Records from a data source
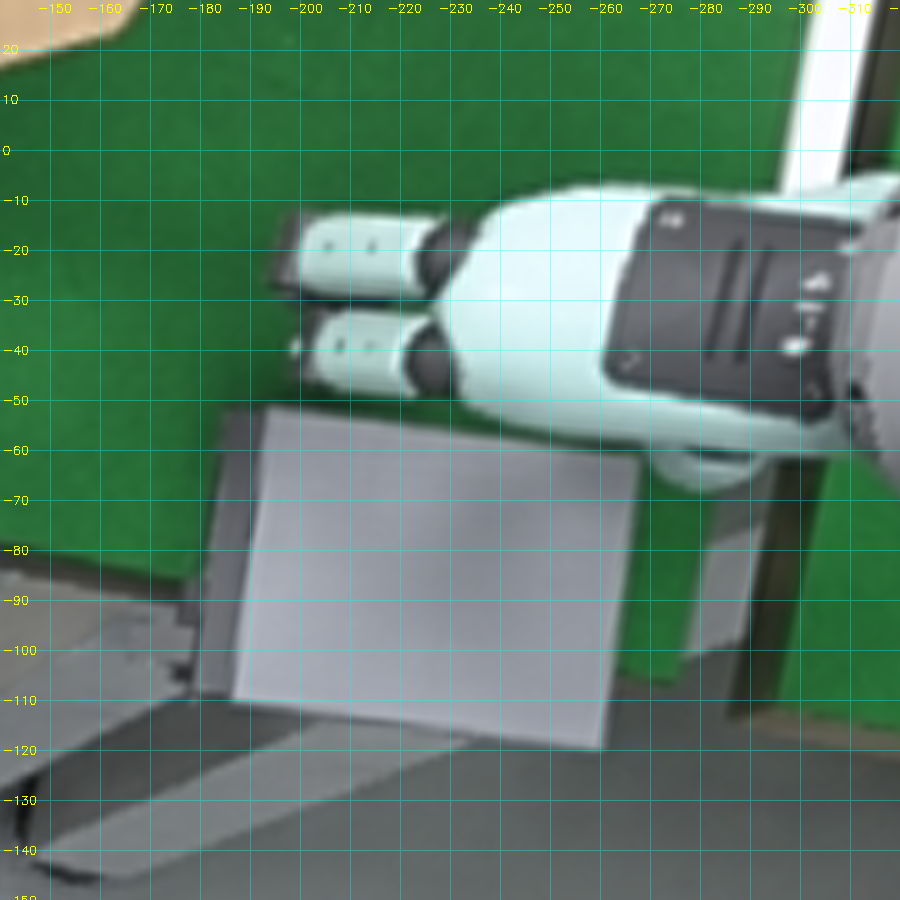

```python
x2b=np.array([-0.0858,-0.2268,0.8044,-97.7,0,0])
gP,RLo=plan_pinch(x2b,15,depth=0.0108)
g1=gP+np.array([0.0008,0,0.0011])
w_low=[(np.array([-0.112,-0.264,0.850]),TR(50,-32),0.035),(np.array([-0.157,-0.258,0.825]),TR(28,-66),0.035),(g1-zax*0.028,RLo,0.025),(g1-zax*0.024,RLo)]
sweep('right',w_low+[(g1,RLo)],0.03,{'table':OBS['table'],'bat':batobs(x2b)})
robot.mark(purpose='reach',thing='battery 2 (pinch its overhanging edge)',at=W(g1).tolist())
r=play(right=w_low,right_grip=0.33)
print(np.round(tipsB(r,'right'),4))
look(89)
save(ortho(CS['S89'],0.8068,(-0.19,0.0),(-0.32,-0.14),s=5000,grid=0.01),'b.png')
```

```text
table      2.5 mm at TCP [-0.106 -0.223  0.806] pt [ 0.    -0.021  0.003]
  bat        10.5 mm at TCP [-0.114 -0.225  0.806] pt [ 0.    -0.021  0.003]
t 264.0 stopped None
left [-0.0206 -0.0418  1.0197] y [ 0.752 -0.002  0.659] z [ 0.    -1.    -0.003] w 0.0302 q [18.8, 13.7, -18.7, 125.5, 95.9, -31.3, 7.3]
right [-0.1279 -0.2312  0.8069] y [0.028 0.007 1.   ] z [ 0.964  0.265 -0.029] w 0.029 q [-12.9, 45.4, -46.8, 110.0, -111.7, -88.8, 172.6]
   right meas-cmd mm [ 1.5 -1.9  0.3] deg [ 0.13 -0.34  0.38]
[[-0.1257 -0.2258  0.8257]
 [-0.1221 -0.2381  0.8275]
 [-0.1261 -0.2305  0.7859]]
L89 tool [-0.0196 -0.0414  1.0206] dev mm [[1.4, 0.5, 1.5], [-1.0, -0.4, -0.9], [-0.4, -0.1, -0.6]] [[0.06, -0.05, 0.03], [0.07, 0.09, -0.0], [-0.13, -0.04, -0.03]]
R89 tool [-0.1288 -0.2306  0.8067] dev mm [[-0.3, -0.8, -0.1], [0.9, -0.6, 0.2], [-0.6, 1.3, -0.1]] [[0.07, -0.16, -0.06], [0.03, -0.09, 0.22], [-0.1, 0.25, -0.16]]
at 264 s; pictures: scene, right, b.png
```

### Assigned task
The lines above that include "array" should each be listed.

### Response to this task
x2b=np.array([-0.0858,-0.2268,0.8044,-97.7,0,0])
g1=gP+np.array([0.0008,0,0.0011])
w_low=[(np.array([-0.112,-0.264,0.850]),TR(50,-32),0.035),(np.array([-0.157,-0.258,0.825]),TR(28,-66),0.035),(g1-zax*0.028,RLo,0.025),(g1-zax*0.024,RLo)]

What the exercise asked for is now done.